= Modern psychoanalysis =

Psychoanalytic technique

Modern psychoanalysis is the term used by Hyman Spotnitz to describe the techniques he developed for the treatment of narcissistic (also called preverbal or preoedipal) disorders.

==Theory==
Narcissism is understood (by Spotnitz) as a state in which unexpressed aggression and hostility are trapped within the psychic apparatus with corrosive effects on mind and body. The bottled up aggression is turned against the self by a weak and undeveloped ego that is not capable of handling the stress of hateful feelings. The techniques of modern psychoanalysis are aimed at allowing the ego to direct aggression outward in productive ways and at protecting a fragile ego against the self-attack seen in cases ranging from schizophrenia, depression, and somatization to neurotic forms of self-sabotage. This is accomplished by helping the patient to "say everything."
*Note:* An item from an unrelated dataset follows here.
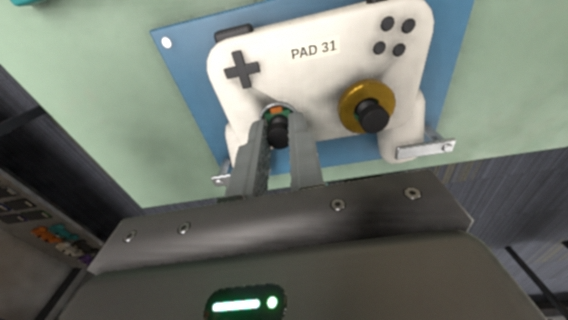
The ego is protected by what is called "object oriented questions." These are questions directed toward the motives of other people rather than the patient, i.e., "What makes her do that?" or, "Why did I do that?” To guide the quality and number of such interventions modern analysts follow the "contact function," the efforts made by the patient to establish some discourse with the analyst. Questions asked by the patient indicate what the patient is ready to talk about and are explored to help the patient say more. Meadow describes the contact function as responding, "’in kind,’ thus replacing subjectively determined timing as used in traditional insight-oriented interpretation with what might be called ‘demand feeding’.

In the interest of helping patients to say everything while functioning at an optimum level, the analyst refrains from interpreting defenses and instead "joins the resistance.” In joining, the analyst conveys acceptance of the patient's thoughts and feelings, stated or unstated, conscious or unconscious. Joining reduces the need for a particular defense by making the patient less defensive.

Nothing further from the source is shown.